You, or the Invention of Memory
Page 8
“I for one don’t believe she’s capable of murder,” Madeleine said, “no more than any of us, though for an American she’s extremely subtle. In any event, I like you too much not to let you know what you might be facing. I know with my own eyes that you are sweet on her so don’t deny it.”
Later in the day, when you drive me to the airport, you ask in a casual voice if I had sex with Madeleine when I spent the night in her room.
I don’t see that it is any of your business, which is what I don’t say or at least don’t say aloud. Instead I ask if it’s true that you had been married and widowed since the last time we ran into one another.
“Well, did you or didn’t you?” you say.
“Why do you care?” I ask.
“That means you did, doesn’t it? What a helpless innocent you are. Frankly, I’m embarrassed on your behalf.”
My suspicion is that the woman in the dream was Madeleine and that what happened between us extended beyond the dream. Nothing is certain, however. “You were married before or you weren’t, which is it?” I ask.
We drive another twenty minutes in silence when I realize the road we are on is not going to Orly and ask, as anyone might in my position, for an explanation.

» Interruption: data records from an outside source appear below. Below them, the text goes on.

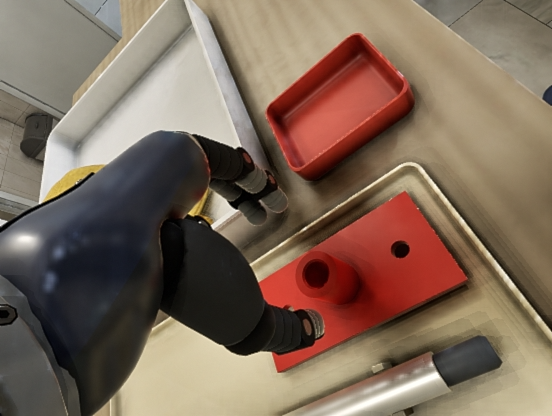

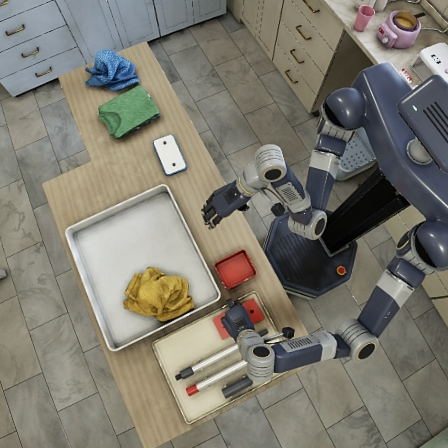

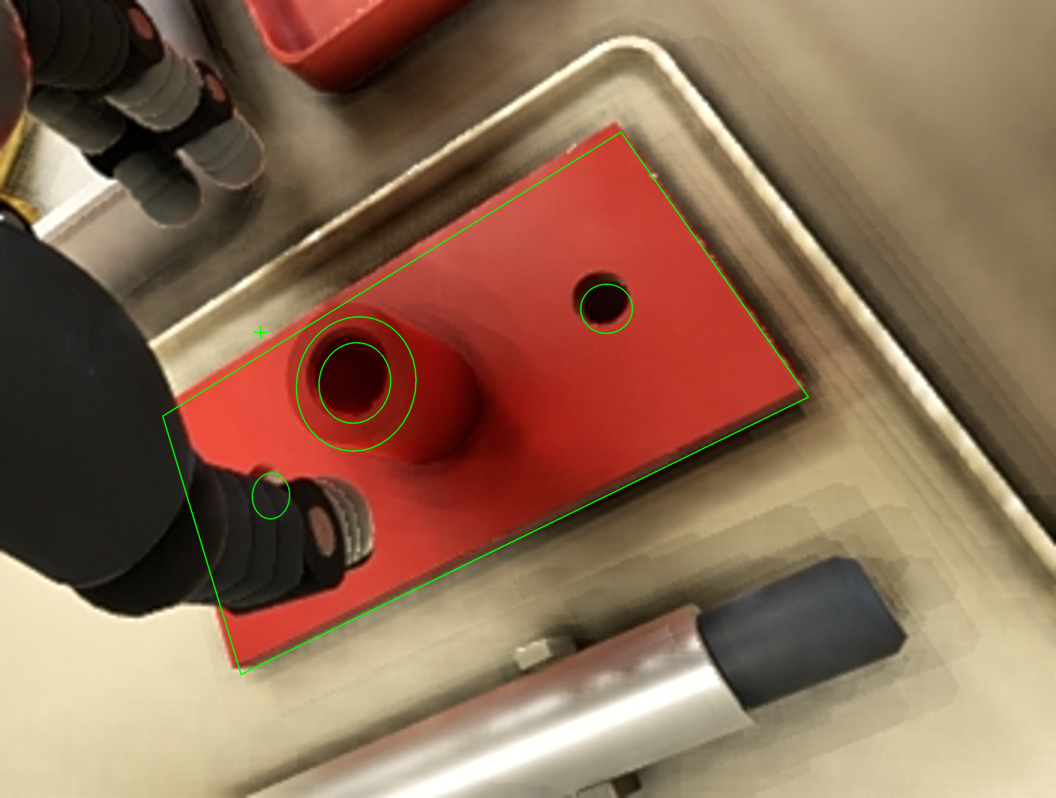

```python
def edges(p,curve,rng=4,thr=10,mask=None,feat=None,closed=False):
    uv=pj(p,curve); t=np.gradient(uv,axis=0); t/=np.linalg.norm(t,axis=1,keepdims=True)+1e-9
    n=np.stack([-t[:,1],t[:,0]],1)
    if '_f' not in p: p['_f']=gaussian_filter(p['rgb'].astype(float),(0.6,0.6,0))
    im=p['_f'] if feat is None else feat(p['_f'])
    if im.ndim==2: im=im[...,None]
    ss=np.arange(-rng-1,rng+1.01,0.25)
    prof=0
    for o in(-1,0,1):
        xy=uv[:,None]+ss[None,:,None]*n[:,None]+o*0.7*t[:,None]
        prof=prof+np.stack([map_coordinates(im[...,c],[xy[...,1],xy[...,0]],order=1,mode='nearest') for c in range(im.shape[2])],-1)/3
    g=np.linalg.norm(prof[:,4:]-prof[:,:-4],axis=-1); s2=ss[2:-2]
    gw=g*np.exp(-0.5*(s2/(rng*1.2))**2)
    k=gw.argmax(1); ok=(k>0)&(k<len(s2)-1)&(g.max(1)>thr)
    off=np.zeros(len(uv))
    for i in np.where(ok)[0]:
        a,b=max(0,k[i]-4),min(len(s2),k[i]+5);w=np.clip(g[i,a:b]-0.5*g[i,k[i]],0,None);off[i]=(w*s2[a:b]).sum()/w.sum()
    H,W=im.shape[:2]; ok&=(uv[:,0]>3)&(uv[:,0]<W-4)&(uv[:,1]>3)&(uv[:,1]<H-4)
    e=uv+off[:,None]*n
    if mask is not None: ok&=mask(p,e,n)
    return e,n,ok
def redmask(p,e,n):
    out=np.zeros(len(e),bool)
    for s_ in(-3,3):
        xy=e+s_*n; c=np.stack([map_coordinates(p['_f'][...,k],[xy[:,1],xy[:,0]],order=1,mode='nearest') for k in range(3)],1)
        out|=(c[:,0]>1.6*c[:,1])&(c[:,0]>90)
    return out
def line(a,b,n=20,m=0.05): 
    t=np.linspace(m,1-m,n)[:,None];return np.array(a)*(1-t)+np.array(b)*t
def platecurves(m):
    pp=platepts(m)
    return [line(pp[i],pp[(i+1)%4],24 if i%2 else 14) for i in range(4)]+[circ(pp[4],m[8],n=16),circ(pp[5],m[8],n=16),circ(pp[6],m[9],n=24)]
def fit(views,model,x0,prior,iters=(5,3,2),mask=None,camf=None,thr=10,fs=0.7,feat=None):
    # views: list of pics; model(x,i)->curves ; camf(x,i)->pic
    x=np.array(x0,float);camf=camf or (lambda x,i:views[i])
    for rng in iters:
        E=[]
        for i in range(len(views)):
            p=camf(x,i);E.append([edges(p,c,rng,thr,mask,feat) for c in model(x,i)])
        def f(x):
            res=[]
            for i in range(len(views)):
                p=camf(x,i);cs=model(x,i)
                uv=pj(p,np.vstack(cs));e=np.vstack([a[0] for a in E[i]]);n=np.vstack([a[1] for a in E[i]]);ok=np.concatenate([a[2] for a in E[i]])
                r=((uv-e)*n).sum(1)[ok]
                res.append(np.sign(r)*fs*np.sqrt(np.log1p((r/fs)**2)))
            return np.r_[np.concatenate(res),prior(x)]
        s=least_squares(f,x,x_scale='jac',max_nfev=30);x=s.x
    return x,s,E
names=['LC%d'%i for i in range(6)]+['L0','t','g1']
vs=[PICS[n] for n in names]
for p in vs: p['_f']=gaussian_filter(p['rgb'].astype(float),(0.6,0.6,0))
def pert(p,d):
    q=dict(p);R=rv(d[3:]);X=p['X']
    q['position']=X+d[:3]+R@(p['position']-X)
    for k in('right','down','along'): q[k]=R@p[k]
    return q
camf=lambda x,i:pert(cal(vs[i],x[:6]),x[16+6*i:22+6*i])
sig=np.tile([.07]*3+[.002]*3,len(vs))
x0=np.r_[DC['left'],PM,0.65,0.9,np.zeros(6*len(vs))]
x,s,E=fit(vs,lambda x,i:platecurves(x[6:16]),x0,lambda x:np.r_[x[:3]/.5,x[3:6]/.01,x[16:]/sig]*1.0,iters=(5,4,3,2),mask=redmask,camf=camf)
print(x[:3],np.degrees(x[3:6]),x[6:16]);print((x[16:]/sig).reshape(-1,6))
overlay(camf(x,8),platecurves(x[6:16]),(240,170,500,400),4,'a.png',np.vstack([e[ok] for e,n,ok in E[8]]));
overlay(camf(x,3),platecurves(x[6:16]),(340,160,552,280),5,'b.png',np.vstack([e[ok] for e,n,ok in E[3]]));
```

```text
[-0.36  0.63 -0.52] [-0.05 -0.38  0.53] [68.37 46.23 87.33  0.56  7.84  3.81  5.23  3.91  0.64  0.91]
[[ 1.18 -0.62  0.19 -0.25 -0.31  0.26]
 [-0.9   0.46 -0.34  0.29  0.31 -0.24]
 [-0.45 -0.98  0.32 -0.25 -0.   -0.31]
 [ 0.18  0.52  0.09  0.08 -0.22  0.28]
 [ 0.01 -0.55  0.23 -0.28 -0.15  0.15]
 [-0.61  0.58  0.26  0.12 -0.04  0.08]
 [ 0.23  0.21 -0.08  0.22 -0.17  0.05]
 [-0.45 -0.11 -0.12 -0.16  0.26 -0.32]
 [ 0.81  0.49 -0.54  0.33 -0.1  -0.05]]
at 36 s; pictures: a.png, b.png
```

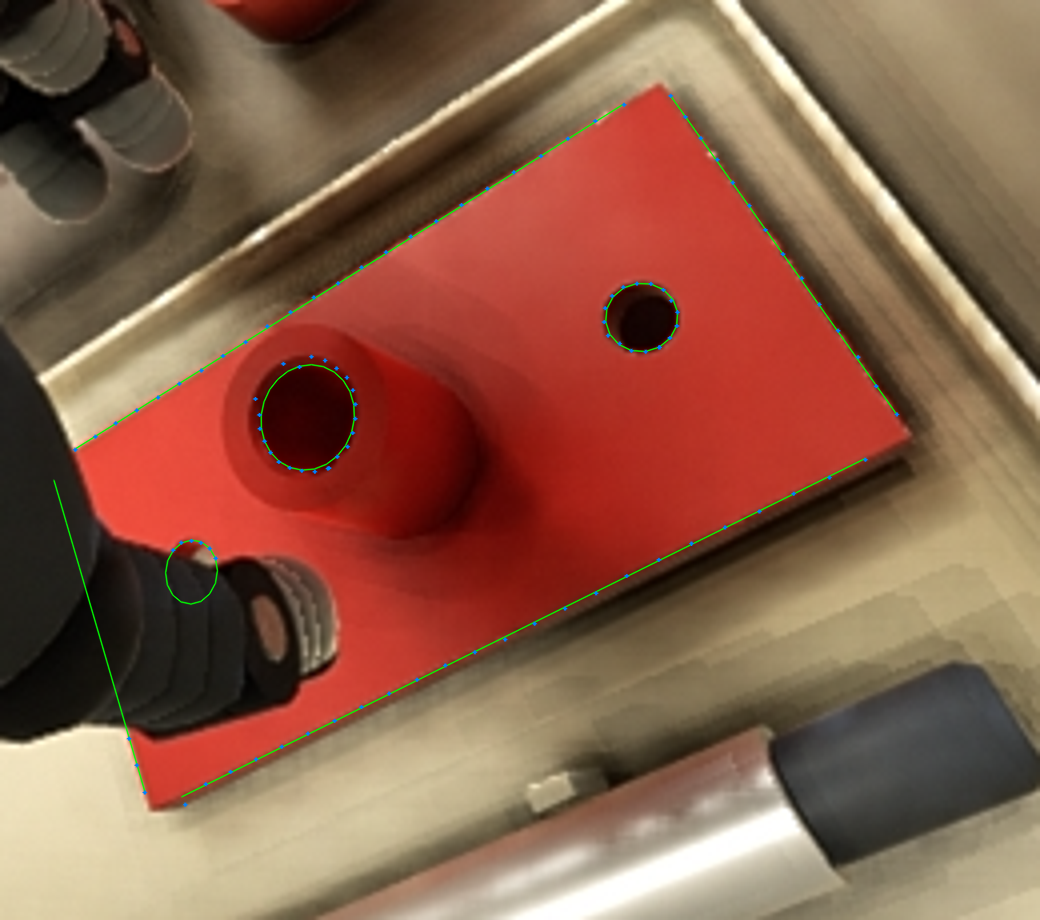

“I was wondering when you’d notice,” you say. “There’s a totally charming cabin in Provence, isolated from virtually everything, that I’ve been invited to use. I was in no mood to go alone so I thought I’d kidnap you if you have no objections.”
I look at my watch. My flight to JFK leaves Orly in an hour and fifteen minutes. “How far are we from the airport?” I ask.
“Too far to walk,” you say. “Look, I promise you it will be different this time. If you prefer to go to the US by yourself to going to Provence with me, I’ll drive you to Orly. Deal? Either way, you have to tell me you didn’t sleep with my sister’s mother.”
“I didn’t sleep with my sister’s mother, I mean your sister’s mother,” I say.
“I don’t know whether to believe you,” you say. “Can I believe you? How can I? Do I even want to believe you? Do you even care whether I believe you or not?”
“I’d appreciate it if you’d take me to the airport,” I say, a gesture at reclaiming some pretense of dignity.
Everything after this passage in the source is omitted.